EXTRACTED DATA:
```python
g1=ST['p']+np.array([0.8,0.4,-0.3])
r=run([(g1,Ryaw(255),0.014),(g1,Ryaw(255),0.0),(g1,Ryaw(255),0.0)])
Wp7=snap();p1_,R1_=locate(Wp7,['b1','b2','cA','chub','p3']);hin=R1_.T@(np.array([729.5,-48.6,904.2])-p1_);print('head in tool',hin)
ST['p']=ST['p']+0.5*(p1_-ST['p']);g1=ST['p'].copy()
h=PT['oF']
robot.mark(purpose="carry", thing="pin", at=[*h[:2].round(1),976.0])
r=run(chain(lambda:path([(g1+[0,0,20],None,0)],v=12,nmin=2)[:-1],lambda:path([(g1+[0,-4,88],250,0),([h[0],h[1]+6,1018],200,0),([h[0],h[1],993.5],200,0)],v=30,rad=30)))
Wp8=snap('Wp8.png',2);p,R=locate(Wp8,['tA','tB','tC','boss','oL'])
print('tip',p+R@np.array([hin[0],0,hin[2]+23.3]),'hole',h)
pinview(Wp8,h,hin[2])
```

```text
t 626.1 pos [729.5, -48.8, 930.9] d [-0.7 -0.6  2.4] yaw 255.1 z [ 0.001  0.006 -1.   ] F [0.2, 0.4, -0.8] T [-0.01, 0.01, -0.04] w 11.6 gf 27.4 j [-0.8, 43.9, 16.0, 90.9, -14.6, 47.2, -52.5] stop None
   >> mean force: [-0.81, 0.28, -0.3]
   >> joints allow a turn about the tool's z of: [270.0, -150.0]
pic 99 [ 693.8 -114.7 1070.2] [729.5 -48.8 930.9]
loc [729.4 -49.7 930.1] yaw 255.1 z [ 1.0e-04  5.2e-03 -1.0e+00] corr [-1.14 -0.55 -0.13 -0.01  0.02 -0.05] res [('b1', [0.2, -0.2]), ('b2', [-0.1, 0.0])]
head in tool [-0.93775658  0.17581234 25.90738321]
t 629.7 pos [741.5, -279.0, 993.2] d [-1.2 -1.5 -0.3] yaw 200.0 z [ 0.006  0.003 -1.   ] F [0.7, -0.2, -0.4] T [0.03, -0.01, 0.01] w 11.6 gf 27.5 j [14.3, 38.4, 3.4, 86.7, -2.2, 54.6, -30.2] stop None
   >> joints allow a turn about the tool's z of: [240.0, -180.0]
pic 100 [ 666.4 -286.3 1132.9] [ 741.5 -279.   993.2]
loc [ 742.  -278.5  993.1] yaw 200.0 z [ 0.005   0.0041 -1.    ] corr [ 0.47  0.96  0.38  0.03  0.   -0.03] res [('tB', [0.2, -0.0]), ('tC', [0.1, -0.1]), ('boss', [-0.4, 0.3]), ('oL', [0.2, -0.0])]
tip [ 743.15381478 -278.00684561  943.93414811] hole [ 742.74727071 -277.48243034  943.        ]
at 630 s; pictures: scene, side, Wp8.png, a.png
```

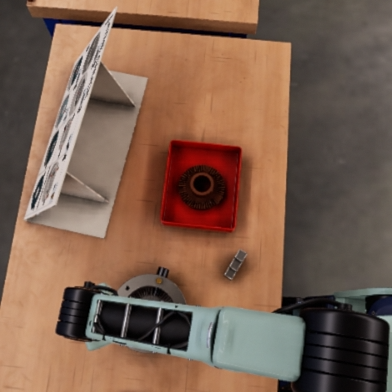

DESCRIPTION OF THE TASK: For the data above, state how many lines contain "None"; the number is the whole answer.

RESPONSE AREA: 3